I guess I am holding onto the person and experiences that I had with him when he was not drinking. For they were truly wonderful times with lots of laughter, deep conversations, goals for the future, amazing fun times doing the things that we both loved... We had a baby together and I longed to be a family with him.. But he was not capable of being in that role and when he was using and drinking he was a monster. And over the course of time, he became my drink on legs..my own addiction... Perhaps when you are trying to let go of someone, you can have "withdrawals"..? Sometimes, for me, that is what it feels like.

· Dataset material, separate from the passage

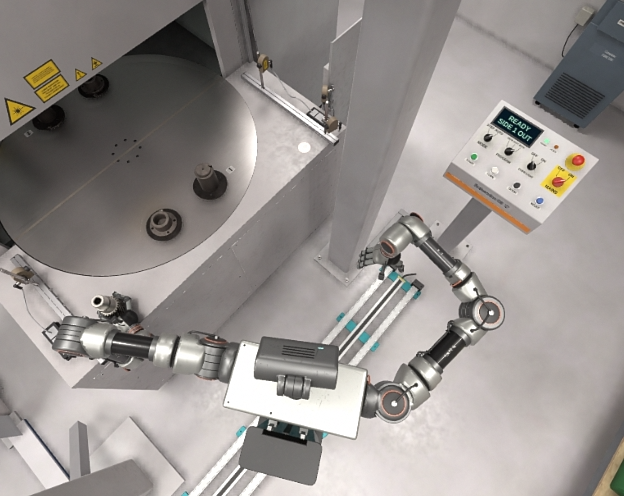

But I know in order to let him go, I need to stop romanticizing and look at the REALITY of things. The reality of his choices and behavior that are clearly not something that I want in my or my daughter's life. And that if I can keep working on myself... And filling my life up with self-care and my HP's love and spend my energy working on my relationship with Self and my HP.... And as I recover and heal mySelf and my Soul, the outer reality will mirror that... and possibly one day, a man will come into my life who will reflect the love, beauty, integrity, and balance that I have achieved within myself. And if not, I will be okay on my own because I will have become a whole and complete person.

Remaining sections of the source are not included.